“Os idiotas vão tomar conta do mundo; não pela capacidade, mas pela quantidade. Eles são muitos”, escreveu Nelson Rodrigues, antecipando uma tendência do século 21

CARLOS PLÁCIDO TEIXEIRA
Jornalista Responsável | Radar do Futuro
“As redes sociais deram voz a uma legião de imbecis, que antes só falavam em um bar, depois de uma taça de vinho, sem prejudicar a humanidade. Então, eram rapidamente silenciados, mas, agora, têm o mesmo direito de falar que um prêmio Nobel. É a invasão dos imbecis”. Todos os dias, Antônio, o dono do bar Pensadoria, o mais famoso de Serra Azul, um distrito perdido no interior de Minas, repete a frase famosa do filósofo e escritor italiano Umberto Eco.
Como representantes do grupo influente na sociedade, os clientes a quem ele dirige a frase não se ofendem. Afinal, ironiza o dono do bar, eles não entendem. Os bebedores permanecem alheios às ironias, enquanto destilam teorias delirantes em conversas sobre a situação do país e do mundo. Entre uma cerveja e outra, confirmam outro pensamento do italiano:
– “O drama da internet é que ela promoveu o idiota da aldeia a portador da verdade”.

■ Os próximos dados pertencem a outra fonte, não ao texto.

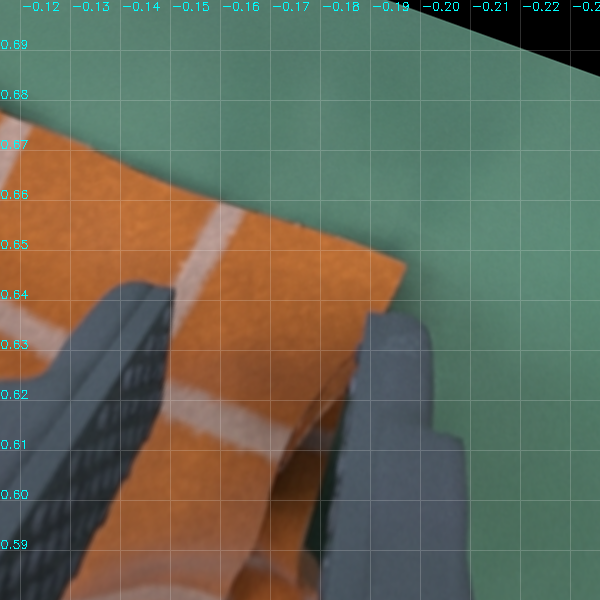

Do lugarejo isolado, Antônio, um professor de filosofia aposentado, acompanha os acontecimentos do mundo com perplexidade. Os pensadores são a inspiração e a força para acompanhar e compreender as forças ocultas das notícias. A invasão da Venezuela e o sequestro do presidente Nicolas Maduro levaram, agora, à lembrança de Nelson Rodrigues, mestre na produção de reflexões sobre a natureza humana, falecido em 1980, bem antes de Umberto Eco registrar a frase famosa:
– “Os idiotas vão tomar conta do mundo; não pela capacidade, mas pela quantidade. Eles são muitos”, escreveu Nelson Rodrigues, antecipando uma tendência do século 21.
– “E têm dinheiro para formar exércitos de idiotas”, complementa o dono do bar.
É a enorme quantidade de imbecis que explica a ascensão de criaturas da extrema direita global. Sem a predominância do poder deles, Jair Bolsonaro não teria sido presidente do Brasil. E Donald Trump não estaria disseminando ódio pelo mundo como presidente dos Estados Unidos. E Nethanyaru não estaria cometendo genocídio impunemente na Faixa de Gaza.
Os apoiadores são capazes de aplaudir decisões que vão impactar negativamente o futuro deles mesmos. Afinal, como dizia Nelson Rodrigues, “na mente do idiota, a simplicidade é uma benção e a complexidade, um fardo”. Enquanto acompanha as conversas atrás do balcão no bar, Antônio vê a estupidez humana como um fenômeno subestimado pela sociedade.
Em um diário, o ex-professor registra a avaliação de que a influência da digitalização de tudo contribui para a proliferação dos estúpidos. São pessoas com incapacidade de aprendendizado, compreensão ou raciocínio. O modo de vida deles resulta em ações irracionais e prejudiciais, que causam dano a si mesmo e aos outros sem ganho pessoal.
O bar funciona como um laboratório que oferece visibilidade para o fenômeno social que transcende a educação e classe. Antônio encerra cada noite com a percepção mais clara sobre a exploração da humanidade por líderes através da propaganda e falta de pensamento crítico. Em casa, fecha bem as portas, como se pudesse neutralizar a estupidez, a ameaça à sociedade por sua natureza destrutiva e resistência à busca do conhecimento.